The MR-71 is the last tube tuner that McInstosh built.  There is some discussion on the web about whether it is better than the MR-67, and the Scott 330-D has enthusiastic support, but I always wanted a Mac something, and I found a good example on eBay (back when ordinary Americans had money, and no, I did not take out a home equity loan to buy it, which you would understand if you saw my home), so I bought it and sent it to New Orleans to aligned by Dr. Terry Riemer.  Terry is a "retired" Professor of Electrical Engineering (you academics will know what ' "retired" ' means) and he has the equipment to do it right, but he is a craftsman and does not necessarily do it fast.  So, I highly recommend his services, but don't expect overnight turnaround.  Using the rooftop antenna, I get great reception, and a beautiful FM sound, especially from CBC, who still play their own recordings.  Most NPR-like stations do too much to the signal now to get really great sound.  WRCJ in particular screws around with the equalization so that their station sounds good in the car, but can be hard to listen to at home.  One other thing I have noticed is that this tuner was never designed to reject the RF noise generated by computers, DACs and such; the MR-71 sits next to the Apogee Mini-Dac, which has to be turned off for radio listening, and the more computers I turn off, the better radio sounds.  I think there is a lesson there.  

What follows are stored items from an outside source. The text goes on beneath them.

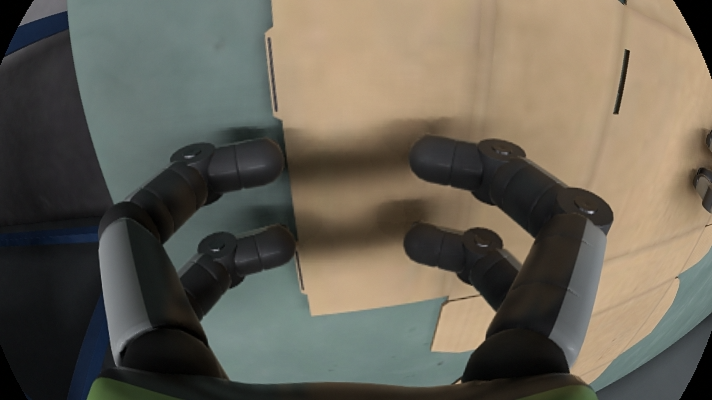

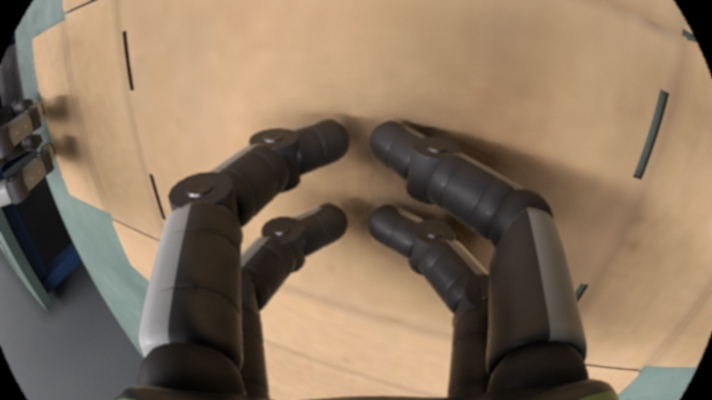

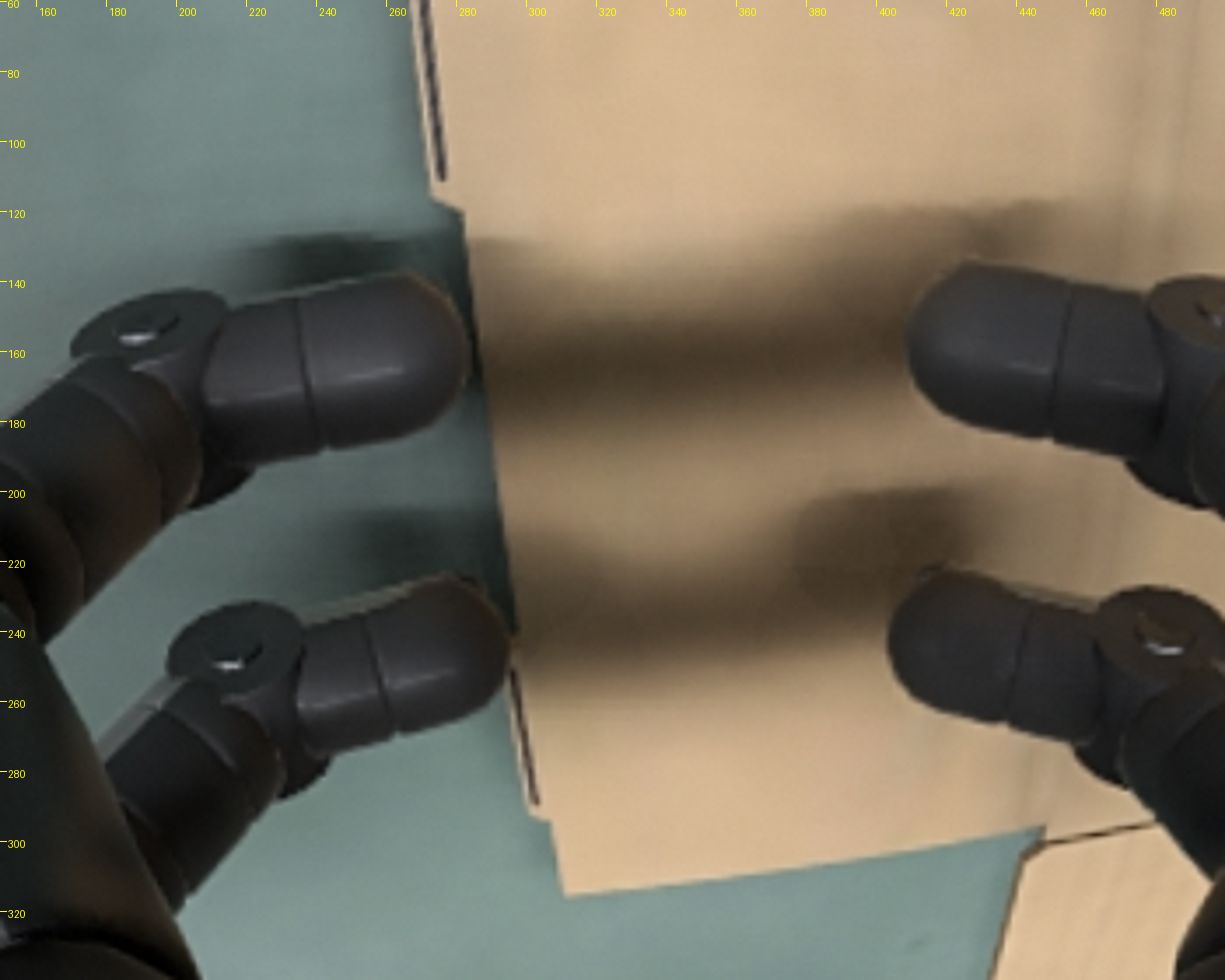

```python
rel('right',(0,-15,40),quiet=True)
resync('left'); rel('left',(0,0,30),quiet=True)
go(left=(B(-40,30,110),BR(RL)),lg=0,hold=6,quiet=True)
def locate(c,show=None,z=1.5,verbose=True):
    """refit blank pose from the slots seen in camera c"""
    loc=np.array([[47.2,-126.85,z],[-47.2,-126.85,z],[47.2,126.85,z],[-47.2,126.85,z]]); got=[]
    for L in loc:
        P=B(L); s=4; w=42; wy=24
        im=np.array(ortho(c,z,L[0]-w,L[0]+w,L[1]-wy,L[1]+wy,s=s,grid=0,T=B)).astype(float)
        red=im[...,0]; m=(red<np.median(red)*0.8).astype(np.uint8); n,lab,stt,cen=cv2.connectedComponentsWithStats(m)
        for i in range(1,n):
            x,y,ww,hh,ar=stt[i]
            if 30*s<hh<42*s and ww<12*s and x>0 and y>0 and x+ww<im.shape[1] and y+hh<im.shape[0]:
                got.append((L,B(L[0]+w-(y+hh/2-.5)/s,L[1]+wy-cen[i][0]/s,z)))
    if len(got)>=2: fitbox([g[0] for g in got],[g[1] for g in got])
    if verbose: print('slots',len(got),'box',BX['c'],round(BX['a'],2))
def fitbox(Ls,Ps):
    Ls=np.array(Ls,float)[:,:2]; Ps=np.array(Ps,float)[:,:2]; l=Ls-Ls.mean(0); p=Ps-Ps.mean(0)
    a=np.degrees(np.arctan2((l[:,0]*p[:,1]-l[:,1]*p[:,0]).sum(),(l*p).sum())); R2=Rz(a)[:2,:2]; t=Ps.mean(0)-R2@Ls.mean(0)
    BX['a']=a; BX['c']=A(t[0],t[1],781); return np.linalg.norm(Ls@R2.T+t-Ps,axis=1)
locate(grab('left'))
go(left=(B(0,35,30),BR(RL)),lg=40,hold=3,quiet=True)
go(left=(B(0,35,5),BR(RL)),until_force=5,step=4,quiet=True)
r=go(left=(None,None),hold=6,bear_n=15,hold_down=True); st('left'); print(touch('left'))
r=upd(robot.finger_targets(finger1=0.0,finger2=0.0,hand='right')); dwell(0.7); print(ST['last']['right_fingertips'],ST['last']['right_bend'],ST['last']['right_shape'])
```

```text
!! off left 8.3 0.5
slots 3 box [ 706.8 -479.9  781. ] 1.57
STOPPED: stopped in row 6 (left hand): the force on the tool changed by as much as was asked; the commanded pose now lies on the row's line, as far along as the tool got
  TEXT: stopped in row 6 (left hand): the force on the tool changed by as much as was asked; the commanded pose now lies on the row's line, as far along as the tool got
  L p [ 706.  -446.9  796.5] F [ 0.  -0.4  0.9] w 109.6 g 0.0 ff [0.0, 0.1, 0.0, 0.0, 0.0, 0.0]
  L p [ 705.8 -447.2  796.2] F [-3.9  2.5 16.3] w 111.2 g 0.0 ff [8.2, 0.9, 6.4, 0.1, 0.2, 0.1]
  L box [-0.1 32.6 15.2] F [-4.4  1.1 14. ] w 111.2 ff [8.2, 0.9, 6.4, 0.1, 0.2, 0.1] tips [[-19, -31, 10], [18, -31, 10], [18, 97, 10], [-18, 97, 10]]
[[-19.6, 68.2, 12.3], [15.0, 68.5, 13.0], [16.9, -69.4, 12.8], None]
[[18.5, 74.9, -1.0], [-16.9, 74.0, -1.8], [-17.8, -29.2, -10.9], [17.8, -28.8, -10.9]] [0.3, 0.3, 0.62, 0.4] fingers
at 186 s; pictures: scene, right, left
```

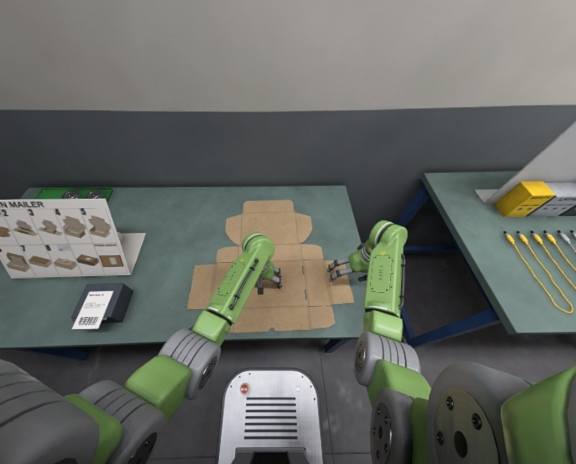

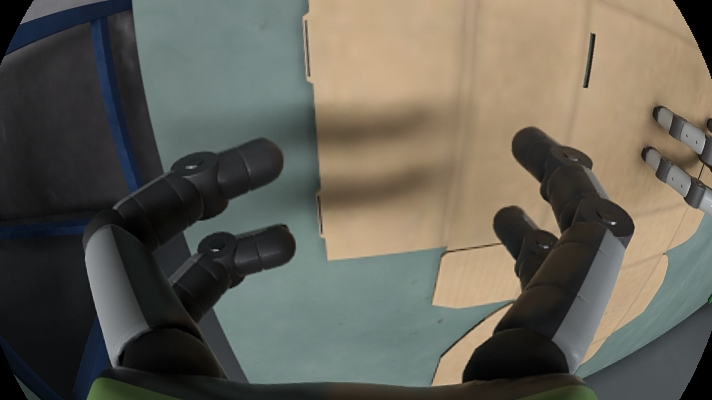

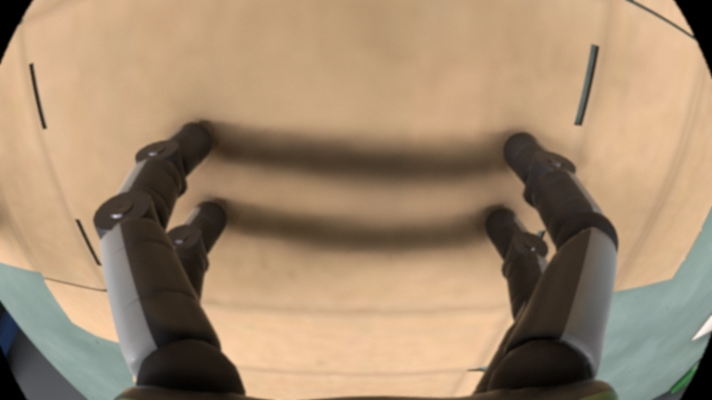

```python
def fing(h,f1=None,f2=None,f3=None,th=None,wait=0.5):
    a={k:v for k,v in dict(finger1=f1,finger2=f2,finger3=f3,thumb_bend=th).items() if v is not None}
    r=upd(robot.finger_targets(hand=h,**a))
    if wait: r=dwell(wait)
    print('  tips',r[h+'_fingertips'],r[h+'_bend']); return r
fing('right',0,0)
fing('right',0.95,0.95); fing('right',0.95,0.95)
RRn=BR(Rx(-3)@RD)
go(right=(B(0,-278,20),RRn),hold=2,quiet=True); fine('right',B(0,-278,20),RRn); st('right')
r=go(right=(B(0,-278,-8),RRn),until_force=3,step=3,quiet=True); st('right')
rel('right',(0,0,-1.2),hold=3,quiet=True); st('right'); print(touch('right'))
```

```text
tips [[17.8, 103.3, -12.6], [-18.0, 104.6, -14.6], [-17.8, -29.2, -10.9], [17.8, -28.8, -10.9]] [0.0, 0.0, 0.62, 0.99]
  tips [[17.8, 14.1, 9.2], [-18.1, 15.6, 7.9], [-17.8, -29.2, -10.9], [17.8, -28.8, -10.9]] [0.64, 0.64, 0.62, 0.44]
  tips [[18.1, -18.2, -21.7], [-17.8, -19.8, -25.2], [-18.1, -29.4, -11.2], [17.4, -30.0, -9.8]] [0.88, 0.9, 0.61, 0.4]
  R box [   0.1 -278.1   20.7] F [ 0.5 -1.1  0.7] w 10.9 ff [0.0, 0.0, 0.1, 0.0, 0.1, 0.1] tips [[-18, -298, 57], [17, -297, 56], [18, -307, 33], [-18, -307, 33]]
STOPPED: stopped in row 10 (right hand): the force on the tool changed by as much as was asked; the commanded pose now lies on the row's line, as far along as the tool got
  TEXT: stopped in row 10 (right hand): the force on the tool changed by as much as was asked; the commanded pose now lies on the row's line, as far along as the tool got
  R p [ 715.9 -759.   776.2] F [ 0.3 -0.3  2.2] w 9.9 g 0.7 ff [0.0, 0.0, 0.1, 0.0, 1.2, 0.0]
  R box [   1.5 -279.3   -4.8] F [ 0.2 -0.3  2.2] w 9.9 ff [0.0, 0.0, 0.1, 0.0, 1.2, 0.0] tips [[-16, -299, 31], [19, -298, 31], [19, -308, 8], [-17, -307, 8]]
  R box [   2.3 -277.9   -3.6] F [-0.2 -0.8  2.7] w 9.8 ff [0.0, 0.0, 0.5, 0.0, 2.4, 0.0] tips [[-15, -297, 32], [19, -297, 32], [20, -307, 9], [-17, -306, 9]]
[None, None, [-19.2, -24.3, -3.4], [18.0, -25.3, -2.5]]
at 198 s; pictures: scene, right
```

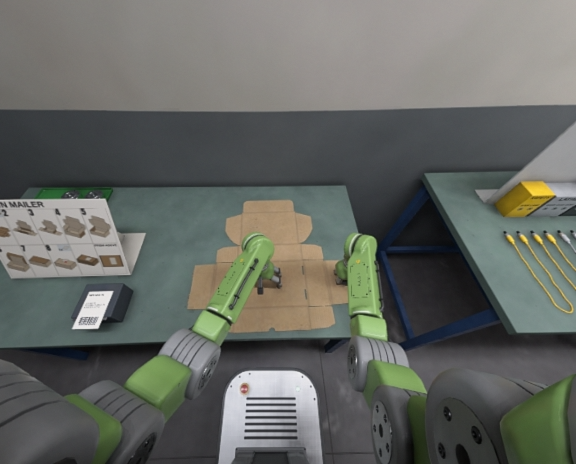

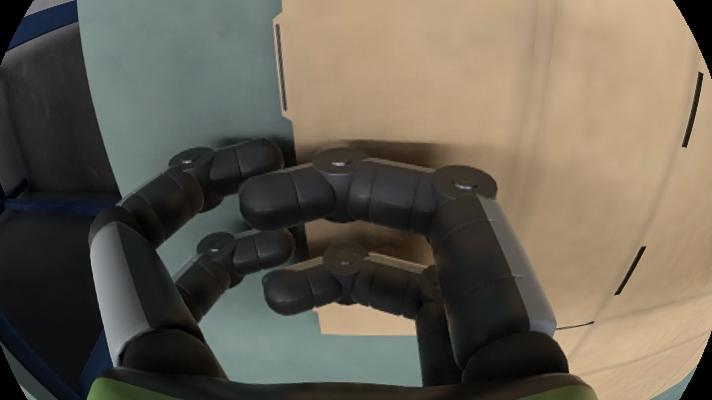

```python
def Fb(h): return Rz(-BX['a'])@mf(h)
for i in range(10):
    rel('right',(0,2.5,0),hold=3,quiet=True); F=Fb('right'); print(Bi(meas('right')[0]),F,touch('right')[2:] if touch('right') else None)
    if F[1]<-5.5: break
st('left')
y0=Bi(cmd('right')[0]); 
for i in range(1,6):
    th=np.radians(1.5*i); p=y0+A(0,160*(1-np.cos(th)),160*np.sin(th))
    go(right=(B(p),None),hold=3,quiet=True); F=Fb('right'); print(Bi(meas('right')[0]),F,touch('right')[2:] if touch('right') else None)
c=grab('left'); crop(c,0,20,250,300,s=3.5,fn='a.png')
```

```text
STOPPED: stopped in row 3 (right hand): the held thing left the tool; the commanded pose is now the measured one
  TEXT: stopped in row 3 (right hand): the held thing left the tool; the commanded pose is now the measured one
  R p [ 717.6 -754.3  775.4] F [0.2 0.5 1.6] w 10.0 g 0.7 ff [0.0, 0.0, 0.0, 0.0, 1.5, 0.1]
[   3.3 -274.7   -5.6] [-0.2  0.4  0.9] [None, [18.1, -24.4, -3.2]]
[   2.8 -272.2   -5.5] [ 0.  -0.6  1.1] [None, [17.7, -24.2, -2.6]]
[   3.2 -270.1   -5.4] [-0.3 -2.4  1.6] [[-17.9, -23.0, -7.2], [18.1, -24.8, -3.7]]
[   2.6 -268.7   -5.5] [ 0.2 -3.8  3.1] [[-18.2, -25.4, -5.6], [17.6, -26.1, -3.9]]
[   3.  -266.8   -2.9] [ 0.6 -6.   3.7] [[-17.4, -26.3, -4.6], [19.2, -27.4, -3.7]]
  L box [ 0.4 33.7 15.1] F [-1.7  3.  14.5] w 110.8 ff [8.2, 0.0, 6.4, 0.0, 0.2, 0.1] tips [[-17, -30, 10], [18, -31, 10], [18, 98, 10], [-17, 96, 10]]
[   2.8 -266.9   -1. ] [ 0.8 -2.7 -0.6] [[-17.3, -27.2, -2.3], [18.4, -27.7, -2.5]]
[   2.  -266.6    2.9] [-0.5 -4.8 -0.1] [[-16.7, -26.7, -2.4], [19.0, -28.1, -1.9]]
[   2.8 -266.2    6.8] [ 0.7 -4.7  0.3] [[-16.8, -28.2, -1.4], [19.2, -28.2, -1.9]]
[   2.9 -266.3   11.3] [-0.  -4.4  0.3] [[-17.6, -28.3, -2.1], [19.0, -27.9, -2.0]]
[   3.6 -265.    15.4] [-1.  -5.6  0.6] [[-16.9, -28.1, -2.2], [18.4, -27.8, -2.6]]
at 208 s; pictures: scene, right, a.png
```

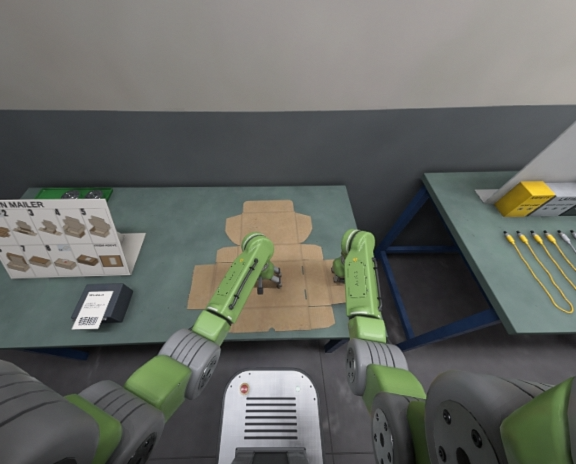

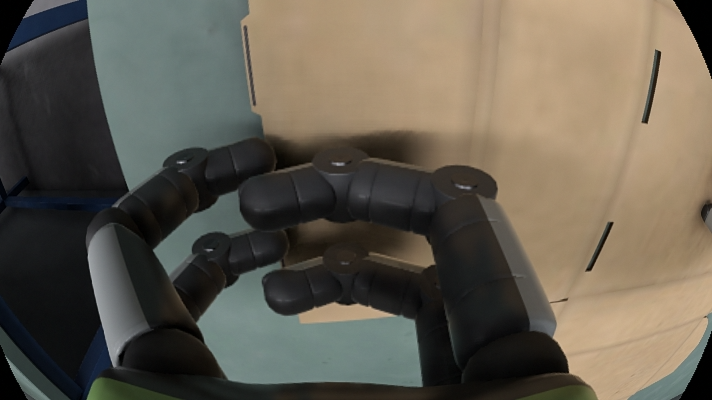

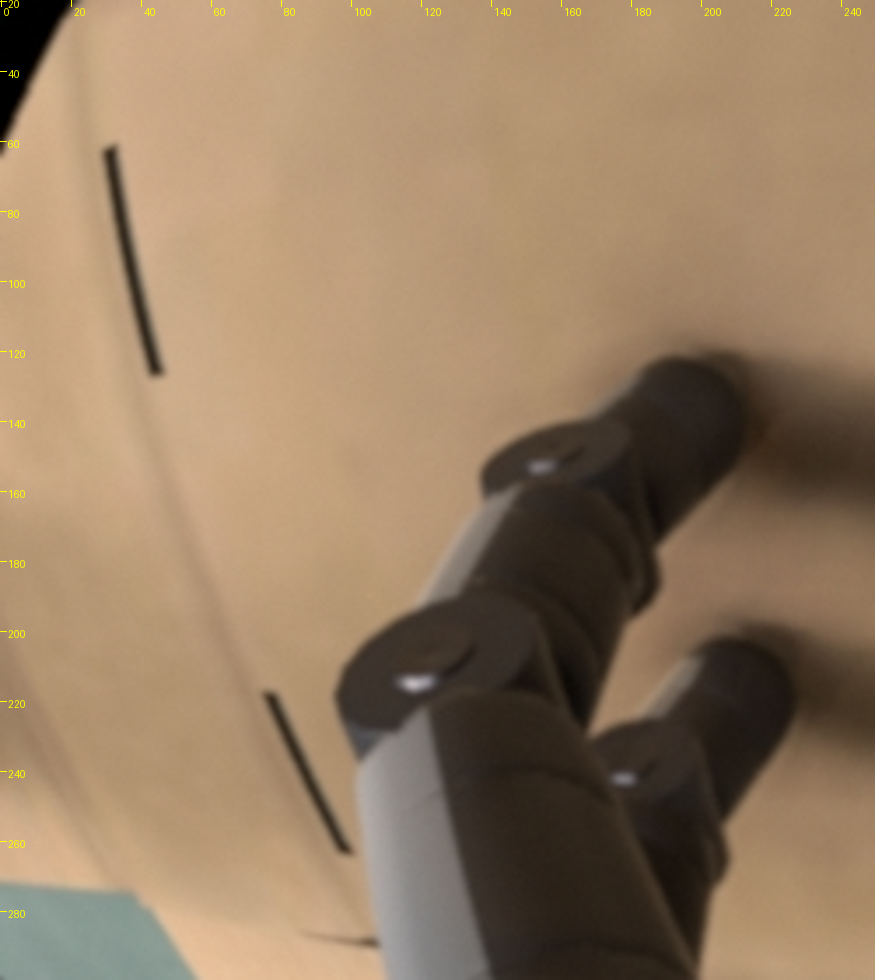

I also have an iPhone 3G with an internet radio application.  There are some advantages to IR, even if the sound quality isn't always so wonderful.  One advantage I highly recommend is the wonderful and just slightly obsessive Phil Schaap weekdays at 8:20AM on WKCR.  It is worth it just to hear him intone, "Charlie Parker, at the Hi-De-Ho, March, 1947."  Try it yourself, say it in your best solemn radio announcer voice. How can you resist?